The Number Of Individual Investors Soars In The Corporate Bond Market

SSI Securities analyst has just reported the impact of corporate bond channel on deposit interest rates. SSI said that according to the published business data and Hanoi Stock Exchange (HNX), the total amount of corporate bonds issued by the beginning of the year to date was estimated at 159 trillion dong, up 50 percent compared to the first six months of 2019. The number of growth in the issuance scale in the first six months of 2020 compared to the same period may be higher because the information is still released.

The total amount of circulating corporate bonds was estimated at 783 trillion dong, equivalent to 12.8 percent of the accumulated GDP of the last 12 months. The size of Vietnam’s corporate bond market grows on average 45 percent per year from 2017 to June 2020.

Not only strongly growing in the primary market, corporate bonds is also much more active in the secondary market. The number of corporate bonds listed on the HSX has increased from 14.2 trillion dong in 2017 to nearly 36 trillion dong as of June 30, 2020, equivalent to the average growth rate of 45 percent per year. The market liquidity is improving with the average trading value increasing by 80 percent per year from 2017 up to now but still at a modest level, about 3.2 trillion dong per month on average.

Transactions through agents including securities companies and banks still accounted for the majority. Not only acting as an intermediary for distribution, corporate bond investment funds significantly increased in the number of new openings and in assets managed (TCBF, VTBF, BVBF, VNFVFB, VCBF-FIF, etc.).

The strong growth in terms of scale, liquidity and accessibility has gradually changed corporate bonds from an institutional investment channel to a new investment option for individual customers.

In the annual report of TCBS, the company accounted for 82.4 percent of the market share of corporate bond trading on the HSX, said it had sold to individual investors in the market more than 30 trillion dong in 2019, an increase of 47 percent compared to 2018.

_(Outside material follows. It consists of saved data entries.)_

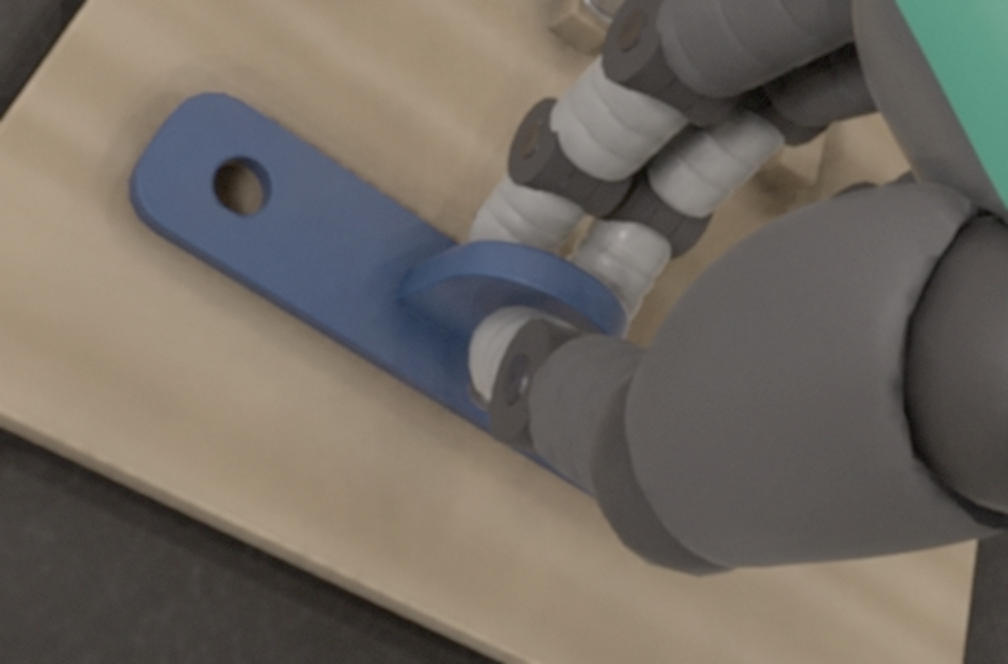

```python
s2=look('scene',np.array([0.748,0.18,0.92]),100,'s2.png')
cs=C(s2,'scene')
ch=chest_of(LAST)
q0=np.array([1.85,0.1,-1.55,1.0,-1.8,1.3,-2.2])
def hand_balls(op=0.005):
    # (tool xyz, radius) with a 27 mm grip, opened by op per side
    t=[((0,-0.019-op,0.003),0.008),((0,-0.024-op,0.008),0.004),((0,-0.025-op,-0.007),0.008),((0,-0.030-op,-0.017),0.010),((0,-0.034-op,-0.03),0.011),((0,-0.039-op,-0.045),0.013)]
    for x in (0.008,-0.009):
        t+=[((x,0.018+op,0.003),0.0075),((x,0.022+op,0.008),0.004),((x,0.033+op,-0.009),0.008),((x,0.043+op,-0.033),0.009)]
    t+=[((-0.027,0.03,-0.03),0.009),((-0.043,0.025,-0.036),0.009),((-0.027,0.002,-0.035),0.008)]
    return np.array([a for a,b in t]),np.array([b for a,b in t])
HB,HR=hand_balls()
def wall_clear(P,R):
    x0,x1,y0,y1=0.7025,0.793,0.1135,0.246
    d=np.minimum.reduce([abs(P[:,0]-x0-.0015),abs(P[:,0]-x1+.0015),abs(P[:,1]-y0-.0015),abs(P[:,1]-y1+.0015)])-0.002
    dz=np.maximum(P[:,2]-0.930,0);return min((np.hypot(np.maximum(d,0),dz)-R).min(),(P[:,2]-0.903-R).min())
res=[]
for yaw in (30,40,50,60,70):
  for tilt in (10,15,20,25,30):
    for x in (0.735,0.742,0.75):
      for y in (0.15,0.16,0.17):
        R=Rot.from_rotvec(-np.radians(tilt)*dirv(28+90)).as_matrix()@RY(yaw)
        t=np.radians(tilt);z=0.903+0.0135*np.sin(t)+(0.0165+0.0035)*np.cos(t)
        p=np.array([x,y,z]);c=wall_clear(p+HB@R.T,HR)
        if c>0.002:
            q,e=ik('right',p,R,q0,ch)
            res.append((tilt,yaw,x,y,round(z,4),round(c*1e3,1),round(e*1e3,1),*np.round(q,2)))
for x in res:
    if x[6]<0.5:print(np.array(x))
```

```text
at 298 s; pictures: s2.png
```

SSI estimates that the amount of corporate bonds that individual investors buy in 2019 on both secondary and primary is about 66 trillion dong, equivalent to 1.4 percent of the total residential deposit in the banking system. Although being small, the level of participation of individual investors in the corporate bond market is increasing rapidly.

Since the beginning of 2020, individual investors have directly purchased nearly 22.7 trillion dong of corporate bonds in the primary market, accounting for 15 percent of the total issuance, higher than the average of nearly 10 percent in 2019. Bonds of businesses issued in the first half of 2020 such as Sovico, Vinfast, Vincommerce, and Masan Group are strongly distributed to individual customers in the secondary market.

Individual investors should be cautious

The interest rate of corporate bonds is much higher than that of deposits which has a strong attraction to investors. However, profits often come with risks, bond ownership means that investors become creditors of issuing organisations and will face the risk of insolvency and illiquidity of businesses.

According to SSI, at present, there is not an independent intermediary unit rating corporate bonds, the self-assessment of bonds is beyond the ability of individual investors. Therefore, investors need to learn carefully about the capacity of the intermediary distribution organisation in fulfilling its commitment to repurchase before maturity with additional fees charged. In many cases, the fee can erode the gap with deposit rates.

Recently, commercial banks simultaneously reduced their deposit rates from 10-90bps depending on each term from July 1, 2020, recording the strongest interest rate reduction from the end of 2019 up to now. This interest rate has been 0.75 percent 1 percent lower for terms of less than six months and 1 percent 2 percent lower for terms of six months or more compared to the end of 2019, which loosened the gap with interest rates of corporate bonds.

SSI said that the recent sharp increase in corporate bond issuance could be an accelerating step before the draft revision of Decree 163 in the direction of tightening individual bonds comes into effect. After two years of acceleration, the number of outstanding corporate bonds in circulation is already quite large and may be one of the factors that make it difficult for deposit rates to decrease much in the second half of 2020.